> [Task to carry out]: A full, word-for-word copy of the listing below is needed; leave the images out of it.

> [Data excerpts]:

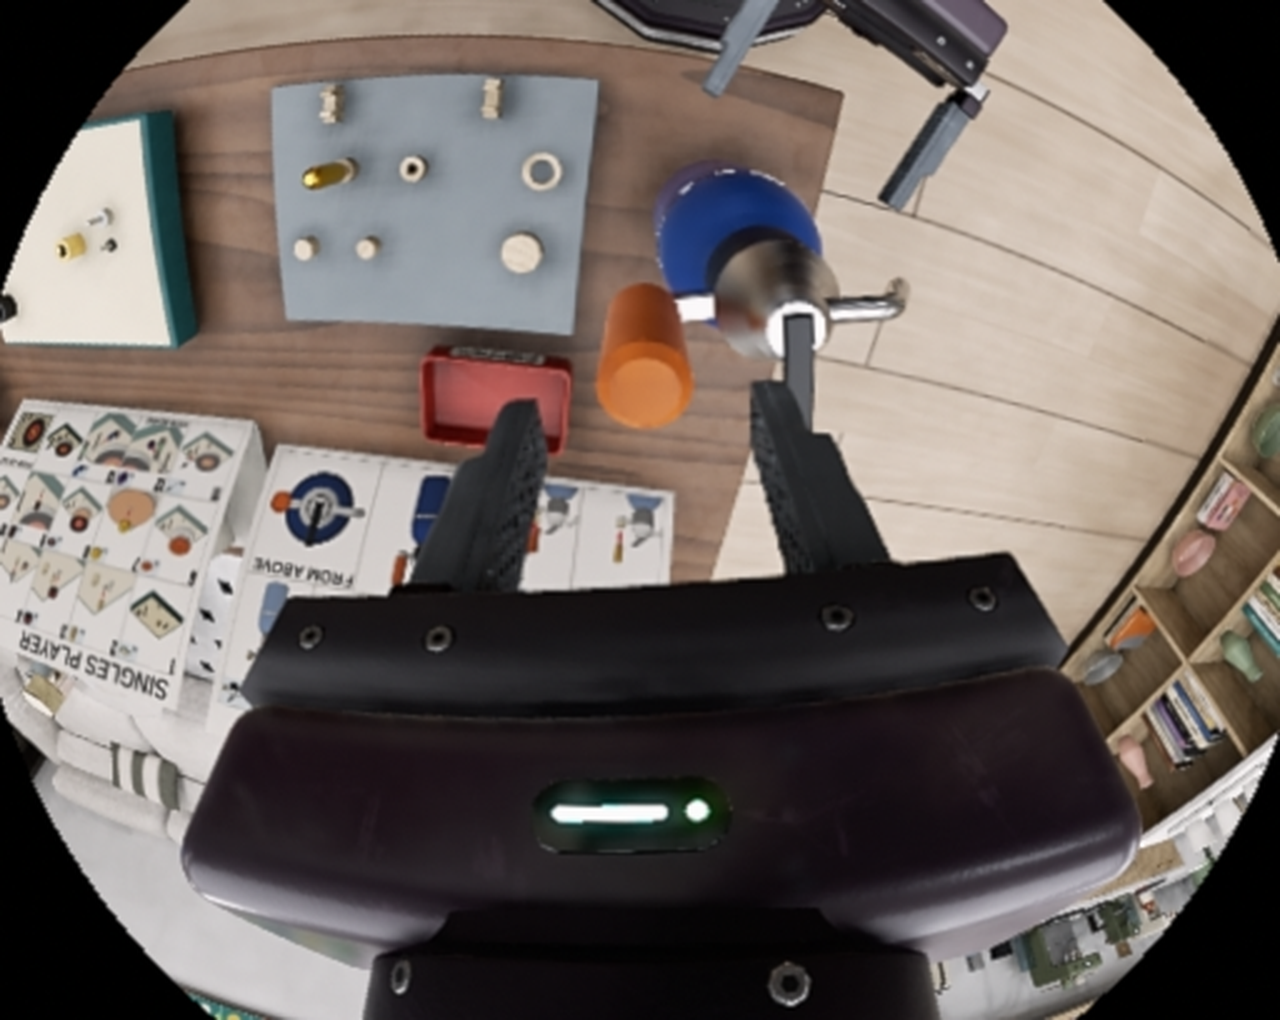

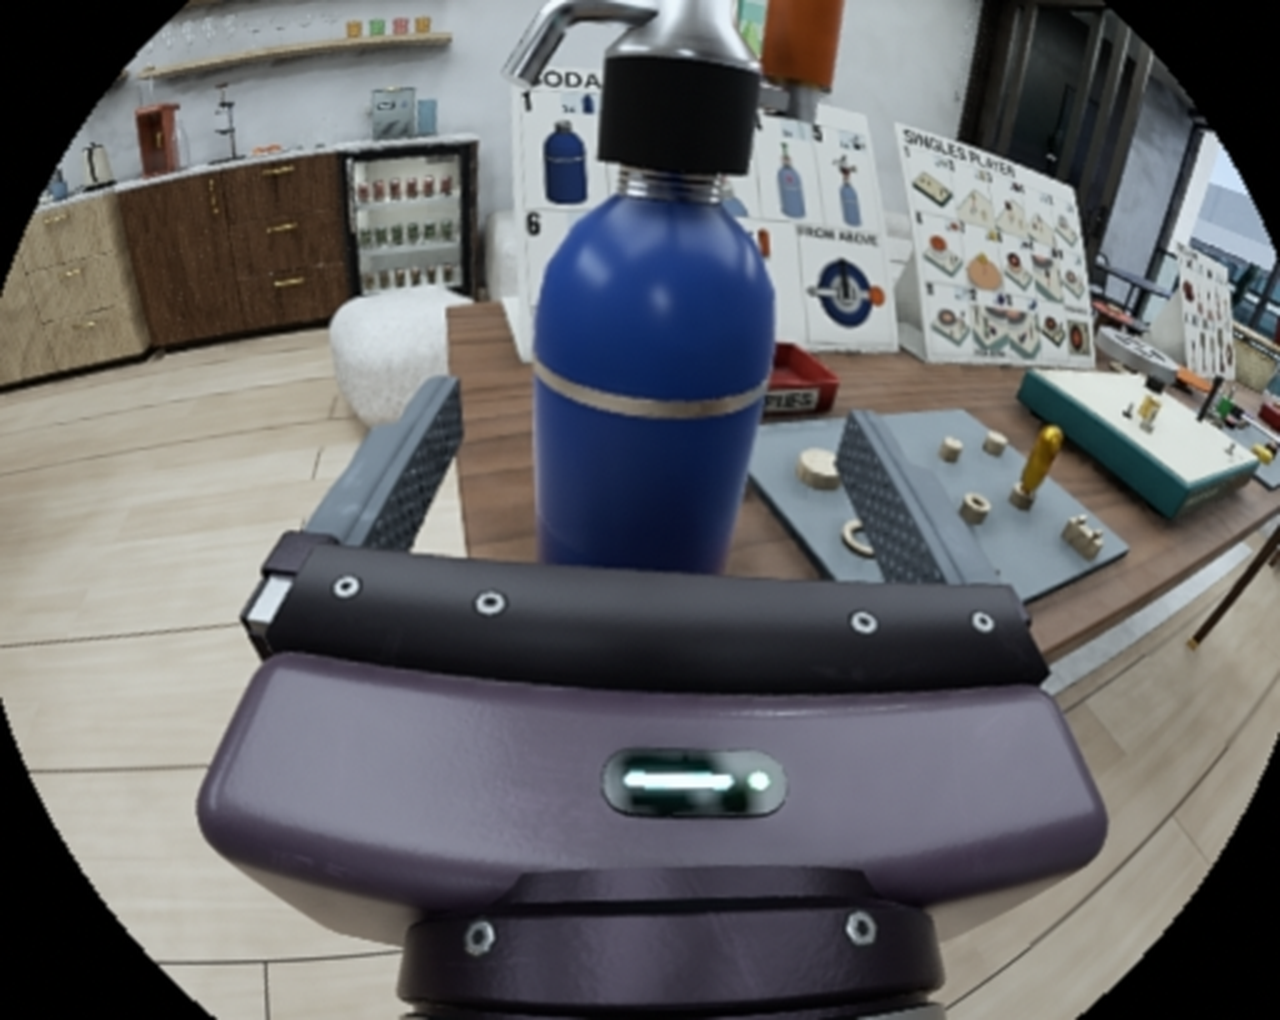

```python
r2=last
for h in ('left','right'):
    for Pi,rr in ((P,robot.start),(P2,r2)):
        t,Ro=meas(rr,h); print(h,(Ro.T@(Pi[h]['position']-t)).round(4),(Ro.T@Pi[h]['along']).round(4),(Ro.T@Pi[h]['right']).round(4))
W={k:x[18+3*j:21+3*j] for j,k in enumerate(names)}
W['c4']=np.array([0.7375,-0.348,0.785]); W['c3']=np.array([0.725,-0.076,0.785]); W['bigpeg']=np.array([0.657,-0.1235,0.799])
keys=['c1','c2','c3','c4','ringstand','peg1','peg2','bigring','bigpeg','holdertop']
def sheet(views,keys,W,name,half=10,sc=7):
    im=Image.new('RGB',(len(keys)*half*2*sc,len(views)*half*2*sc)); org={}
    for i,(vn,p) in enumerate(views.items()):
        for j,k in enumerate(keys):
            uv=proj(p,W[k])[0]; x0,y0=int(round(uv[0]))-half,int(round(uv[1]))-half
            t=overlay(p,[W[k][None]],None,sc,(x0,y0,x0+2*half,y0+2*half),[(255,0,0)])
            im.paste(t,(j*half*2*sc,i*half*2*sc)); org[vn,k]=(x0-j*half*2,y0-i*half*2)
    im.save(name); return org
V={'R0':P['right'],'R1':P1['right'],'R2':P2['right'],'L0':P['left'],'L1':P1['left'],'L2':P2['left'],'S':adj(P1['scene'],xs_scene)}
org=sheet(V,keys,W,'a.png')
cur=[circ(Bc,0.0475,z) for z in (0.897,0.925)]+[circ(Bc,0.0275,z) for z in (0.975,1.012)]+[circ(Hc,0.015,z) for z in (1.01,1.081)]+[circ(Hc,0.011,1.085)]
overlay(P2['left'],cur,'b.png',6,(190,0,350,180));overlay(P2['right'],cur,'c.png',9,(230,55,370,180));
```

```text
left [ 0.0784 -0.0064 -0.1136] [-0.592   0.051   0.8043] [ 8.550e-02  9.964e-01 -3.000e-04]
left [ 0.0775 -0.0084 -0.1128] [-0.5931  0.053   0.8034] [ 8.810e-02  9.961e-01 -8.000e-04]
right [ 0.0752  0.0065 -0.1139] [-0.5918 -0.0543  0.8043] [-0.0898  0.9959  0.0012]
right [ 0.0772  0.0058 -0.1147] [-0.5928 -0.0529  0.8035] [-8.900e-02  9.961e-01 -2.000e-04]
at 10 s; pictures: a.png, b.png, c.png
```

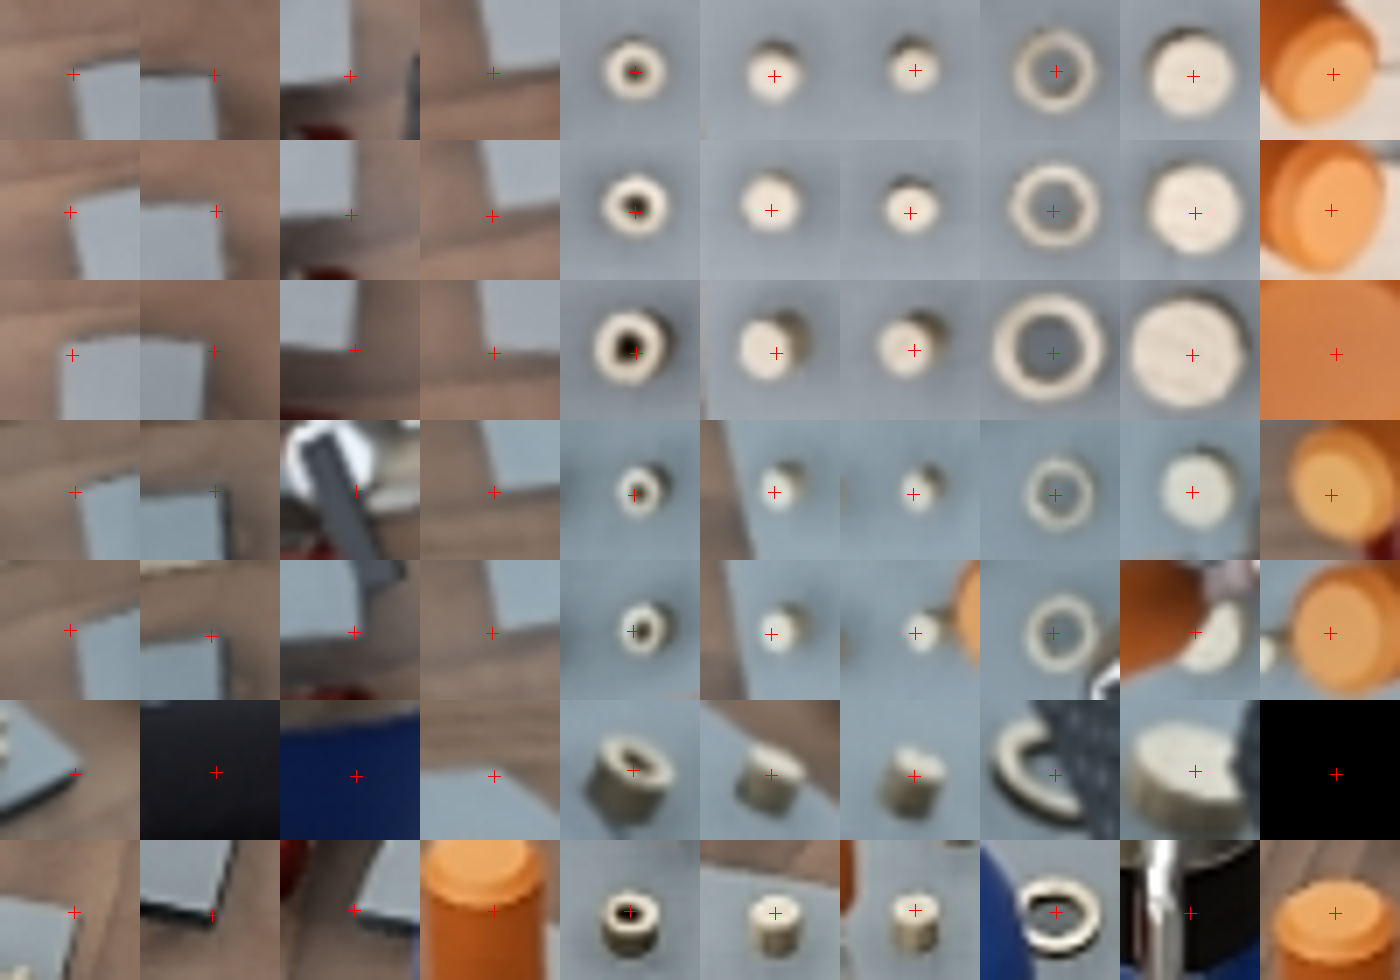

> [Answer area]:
```python
r2=last
for h in ('left','right'):
    for Pi,rr in ((P,robot.start),(P2,r2)):
        t,Ro=meas(rr,h); print(h,(Ro.T@(Pi[h]['position']-t)).round(4),(Ro.T@Pi[h]['along']).round(4),(Ro.T@Pi[h]['right']).round(4))
W={k:x[18+3*j:21+3*j] for j,k in enumerate(names)}
W['c4']=np.array([0.7375,-0.348,0.785]); W['c3']=np.array([0.725,-0.076,0.785]); W['bigpeg']=np.array([0.657,-0.1235,0.799])
keys=['c1','c2','c3','c4','ringstand','peg1','peg2','bigring','bigpeg','holdertop']
def sheet(views,keys,W,name,half=10,sc=7):
    im=Image.new('RGB',(len(keys)*half*2*sc,len(views)*half*2*sc)); org={}
    for i,(vn,p) in enumerate(views.items()):
        for j,k in enumerate(keys):
            uv=proj(p,W[k])[0]; x0,y0=int(round(uv[0]))-half,int(round(uv[1]))-half
            t=overlay(p,[W[k][None]],None,sc,(x0,y0,x0+2*half,y0+2*half),[(255,0,0)])
            im.paste(t,(j*half*2*sc,i*half*2*sc)); org[vn,k]=(x0-j*half*2,y0-i*half*2)
    im.save(name); return org
V={'R0':P['right'],'R1':P1['right'],'R2':P2['right'],'L0':P['left'],'L1':P1['left'],'L2':P2['left'],'S':adj(P1['scene'],xs_scene)}
org=sheet(V,keys,W,'a.png')
cur=[circ(Bc,0.0475,z) for z in (0.897,0.925)]+[circ(Bc,0.0275,z) for z in (0.975,1.012)]+[circ(Hc,0.015,z) for z in (1.01,1.081)]+[circ(Hc,0.011,1.085)]
overlay(P2['left'],cur,'b.png',6,(190,0,350,180));overlay(P2['right'],cur,'c.png',9,(230,55,370,180));
```

```text
left [ 0.0784 -0.0064 -0.1136] [-0.592   0.051   0.8043] [ 8.550e-02  9.964e-01 -3.000e-04]
left [ 0.0775 -0.0084 -0.1128] [-0.5931  0.053   0.8034] [ 8.810e-02  9.961e-01 -8.000e-04]
right [ 0.0752  0.0065 -0.1139] [-0.5918 -0.0543  0.8043] [-0.0898  0.9959  0.0012]
right [ 0.0772  0.0058 -0.1147] [-0.5928 -0.0529  0.8035] [-8.900e-02  9.961e-01 -2.000e-04]
at 10 s; pictures: a.png, b.png, c.png
```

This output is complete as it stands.